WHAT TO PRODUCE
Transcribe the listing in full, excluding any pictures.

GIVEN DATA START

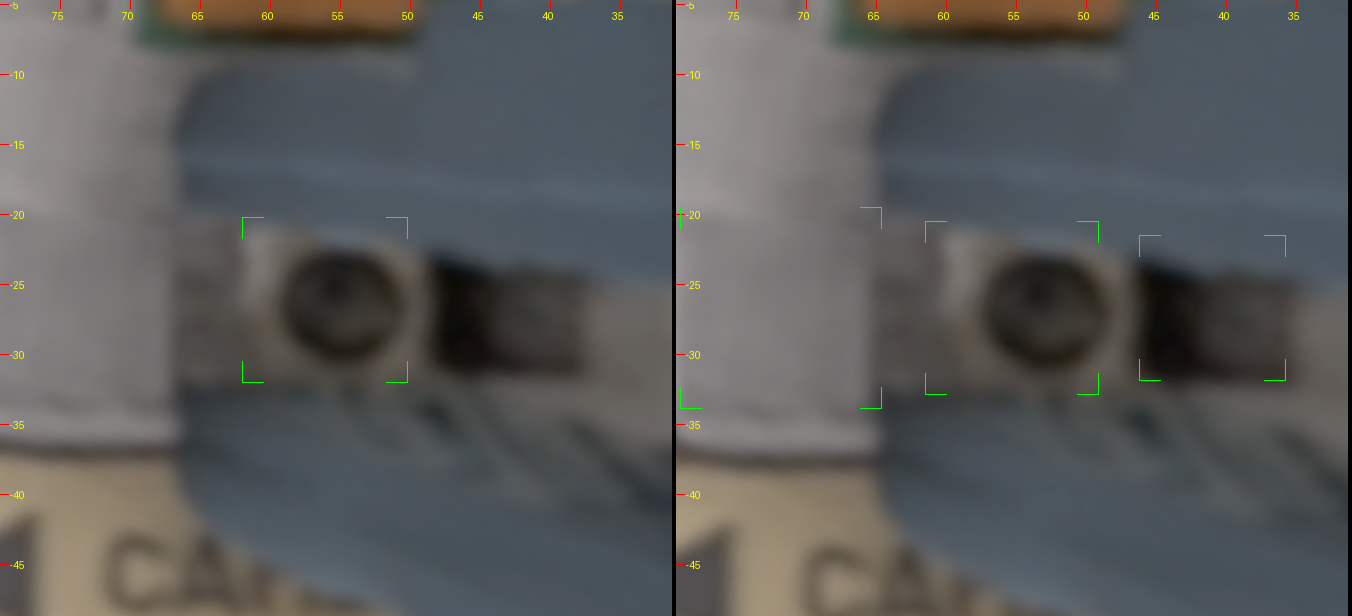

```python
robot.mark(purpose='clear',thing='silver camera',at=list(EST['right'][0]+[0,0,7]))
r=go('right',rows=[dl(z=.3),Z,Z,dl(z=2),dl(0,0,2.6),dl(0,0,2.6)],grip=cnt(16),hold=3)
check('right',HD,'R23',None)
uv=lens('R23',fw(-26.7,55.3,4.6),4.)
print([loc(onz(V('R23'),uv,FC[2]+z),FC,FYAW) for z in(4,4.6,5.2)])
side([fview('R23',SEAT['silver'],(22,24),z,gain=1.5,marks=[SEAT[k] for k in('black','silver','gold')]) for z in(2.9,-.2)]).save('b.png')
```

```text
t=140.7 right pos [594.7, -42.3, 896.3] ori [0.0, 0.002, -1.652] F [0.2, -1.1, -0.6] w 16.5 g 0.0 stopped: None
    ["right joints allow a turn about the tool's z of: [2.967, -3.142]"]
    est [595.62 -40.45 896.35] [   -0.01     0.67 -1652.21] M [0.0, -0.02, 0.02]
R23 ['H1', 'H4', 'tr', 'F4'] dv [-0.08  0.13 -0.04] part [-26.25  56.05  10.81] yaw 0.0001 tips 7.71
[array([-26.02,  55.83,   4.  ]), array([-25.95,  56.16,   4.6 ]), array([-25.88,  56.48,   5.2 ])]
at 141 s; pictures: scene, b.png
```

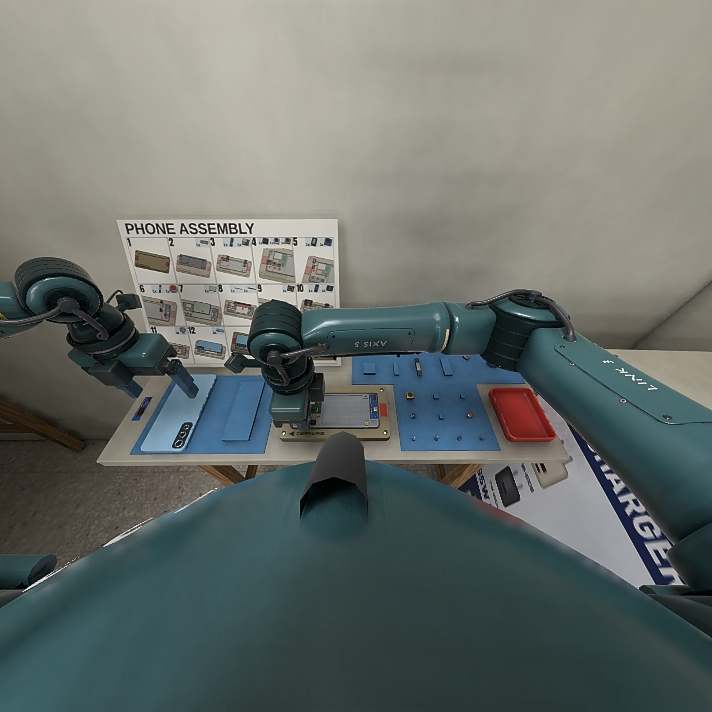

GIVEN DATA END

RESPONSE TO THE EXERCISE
```python
robot.mark(purpose='clear',thing='silver camera',at=list(EST['right'][0]+[0,0,7]))
r=go('right',rows=[dl(z=.3),Z,Z,dl(z=2),dl(0,0,2.6),dl(0,0,2.6)],grip=cnt(16),hold=3)
check('right',HD,'R23',None)
uv=lens('R23',fw(-26.7,55.3,4.6),4.)
print([loc(onz(V('R23'),uv,FC[2]+z),FC,FYAW) for z in(4,4.6,5.2)])
side([fview('R23',SEAT['silver'],(22,24),z,gain=1.5,marks=[SEAT[k] for k in('black','silver','gold')]) for z in(2.9,-.2)]).save('b.png')
```

```text
t=140.7 right pos [594.7, -42.3, 896.3] ori [0.0, 0.002, -1.652] F [0.2, -1.1, -0.6] w 16.5 g 0.0 stopped: None
    ["right joints allow a turn about the tool's z of: [2.967, -3.142]"]
    est [595.62 -40.45 896.35] [   -0.01     0.67 -1652.21] M [0.0, -0.02, 0.02]
R23 ['H1', 'H4', 'tr', 'F4'] dv [-0.08  0.13 -0.04] part [-26.25  56.05  10.81] yaw 0.0001 tips 7.71
[array([-26.02,  55.83,   4.  ]), array([-25.95,  56.16,   4.6 ]), array([-25.88,  56.48,   5.2 ])]
at 141 s; pictures: scene, b.png
```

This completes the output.